Energetic numbers: numbers that can be broken into two or more substrings and expressed as a sum of (possibly different) positive powers of those substrings.

This time I'll be looking at two different types of relationships. Let's consider 27573 and break it into two parts: 275 and 73. It turns out that my diurnal age today (27573) has an interesting property and it involves the totient function, commonly referred to as Euler's phi function or simply the phi function. We find that: $$\begin{align}  \phi(27573) &= 1440 \\ \phi(275) \times \phi(73) &= 200 \times 72\\ &=1440 \end{align}$$ Numbers like this belong to OEIS A147619 :

 A147619             Numbers $n$  = $a \,| \, b$ such that $\phi(n) = \phi(a) \times \phi(b)$
                                where the symbol | represents concatenation

The initial members of this sequence are:

78, 780, 897, 918, 1179, 1365, 1776, 2574, 2598, 2967, 3168, 3762, 4758, 5775, 5796, 7800, 7875, 7917, 8217, 8970, 9180, 9576, 11790, 13650, 13662, 13875, 13896, 14391, 17760, 18564, 18858, 19812, 20097, 25740, 25935, 25974, 25980, 27573, 28776, 28779, 29670, 31680, 33165, 35919, 37620

Let's look at the breakdown for the numbers between 27573 and 37620:

• 275 | 73  -->  27573
  
  
•  287 | 76  -->  28776
  
  
•  287 |  79  -->  28779
  
  
•  29 | 670  -->   29670
  
  
•  31 | 680  -->   31680
  
  
•  331 | 65  -->   33165
  
  
•  35 | 919  -->   35919
  
  
•  37 | 620  -->   37620

A similar thing can be done with the sigma function that tallies the sum of the divisors of a number. Once again we break the number into two parts and then use the sigma function to connect those two parts to the whole.
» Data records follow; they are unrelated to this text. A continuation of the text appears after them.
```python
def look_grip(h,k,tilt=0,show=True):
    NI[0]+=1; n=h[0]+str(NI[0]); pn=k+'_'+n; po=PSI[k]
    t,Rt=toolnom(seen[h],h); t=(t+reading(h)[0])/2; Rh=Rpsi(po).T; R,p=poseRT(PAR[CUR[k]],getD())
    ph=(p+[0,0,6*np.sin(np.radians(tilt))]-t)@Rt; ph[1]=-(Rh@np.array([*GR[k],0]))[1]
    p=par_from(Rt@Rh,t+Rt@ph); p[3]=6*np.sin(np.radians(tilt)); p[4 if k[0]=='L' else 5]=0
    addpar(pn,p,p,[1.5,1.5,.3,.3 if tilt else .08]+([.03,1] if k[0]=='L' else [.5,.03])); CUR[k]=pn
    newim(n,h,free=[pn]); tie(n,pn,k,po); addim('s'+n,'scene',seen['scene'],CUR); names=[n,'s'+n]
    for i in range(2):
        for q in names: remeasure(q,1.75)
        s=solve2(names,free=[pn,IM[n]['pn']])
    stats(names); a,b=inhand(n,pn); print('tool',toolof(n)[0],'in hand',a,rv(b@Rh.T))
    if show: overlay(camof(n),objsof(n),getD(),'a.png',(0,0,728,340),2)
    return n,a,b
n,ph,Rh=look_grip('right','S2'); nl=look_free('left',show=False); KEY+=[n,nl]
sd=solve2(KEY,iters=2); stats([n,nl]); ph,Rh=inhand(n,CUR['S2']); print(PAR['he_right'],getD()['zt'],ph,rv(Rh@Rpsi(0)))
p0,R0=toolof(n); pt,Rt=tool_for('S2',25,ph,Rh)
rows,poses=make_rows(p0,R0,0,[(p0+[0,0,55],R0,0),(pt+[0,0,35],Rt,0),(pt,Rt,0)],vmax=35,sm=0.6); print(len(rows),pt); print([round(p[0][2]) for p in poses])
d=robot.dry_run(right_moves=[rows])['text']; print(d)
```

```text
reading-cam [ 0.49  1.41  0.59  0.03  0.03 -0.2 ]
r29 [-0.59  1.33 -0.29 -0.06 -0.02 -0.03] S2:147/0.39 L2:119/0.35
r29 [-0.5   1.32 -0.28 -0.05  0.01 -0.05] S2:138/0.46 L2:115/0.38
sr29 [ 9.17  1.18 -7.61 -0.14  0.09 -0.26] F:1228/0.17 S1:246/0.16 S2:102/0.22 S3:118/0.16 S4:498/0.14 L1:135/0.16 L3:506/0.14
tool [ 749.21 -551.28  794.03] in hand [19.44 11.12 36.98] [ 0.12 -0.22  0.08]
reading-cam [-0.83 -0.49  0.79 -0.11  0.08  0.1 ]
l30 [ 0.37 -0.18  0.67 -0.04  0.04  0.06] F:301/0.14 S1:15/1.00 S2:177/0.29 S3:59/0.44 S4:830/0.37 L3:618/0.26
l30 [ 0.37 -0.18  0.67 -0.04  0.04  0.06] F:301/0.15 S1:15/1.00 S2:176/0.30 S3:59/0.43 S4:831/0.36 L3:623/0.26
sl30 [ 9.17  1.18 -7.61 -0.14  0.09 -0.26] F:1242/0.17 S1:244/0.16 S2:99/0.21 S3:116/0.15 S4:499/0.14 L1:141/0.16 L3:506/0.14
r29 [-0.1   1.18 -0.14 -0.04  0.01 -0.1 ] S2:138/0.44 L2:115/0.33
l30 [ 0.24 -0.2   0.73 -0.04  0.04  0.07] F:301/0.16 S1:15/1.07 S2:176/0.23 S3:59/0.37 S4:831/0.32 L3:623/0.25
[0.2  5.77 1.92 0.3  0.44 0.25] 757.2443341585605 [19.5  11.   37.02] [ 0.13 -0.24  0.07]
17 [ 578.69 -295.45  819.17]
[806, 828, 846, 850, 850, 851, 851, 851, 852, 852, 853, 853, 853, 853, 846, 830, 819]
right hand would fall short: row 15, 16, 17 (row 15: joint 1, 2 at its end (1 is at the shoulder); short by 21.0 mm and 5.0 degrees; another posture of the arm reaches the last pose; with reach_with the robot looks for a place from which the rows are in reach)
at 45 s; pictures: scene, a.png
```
There is no OEIS function this time around but the property of the numbers being considered is as follows:

 Numbers $n$  = $a \,| \, b$ such that $\sigma(n) = \sigma(a) \times \sigma(b)$
where the symbol | represent concatenation

The 78 numbers satisfying this condition between 27000 and 40000 are (permalink):

27175, 27298, 27418, 27445, 27500, 28018, 28195, 28750, 28798, 28978, 29038, 29058, 29098, 29278, 29395, 29398, 29500, 29875, 29875, 29950, 29950, 29980, 30498, 30775, 30788, 30989, 31750, 31795, 31918, 32595, 33175, 33238, 33298, 33725, 34189, 34555, 34557, 34795, 34975, 35338, 35395, 35578, 35585, 35670, 35818, 35975, 36178, 36238, 36350, 36398, 36426, 36775, 37138, 37241, 37678, 37750, 37798, 38247, 38370, 38518, 38570, 38638, 38750, 38826, 38856, 38877, 38940, 38975, 39118, 39425, 39478, 39500, 39754, 39805, 39898, 39976, 39980, 39992

Table 1 shows the breakdown for numbers between 27000 and 30000:

Table 1

Let's look at the first number 27175 where we break the number into 271 and 75 and we have: $$\begin{align} \sigma(27175) &= 33728\\ \sigma(271) \times \sigma(75) &= 272 \times 124\\ &= 33728 \end{align}$$ There are other possible concatenations involving more than two parts or other functions and properties of numbers so this post is merely a sample.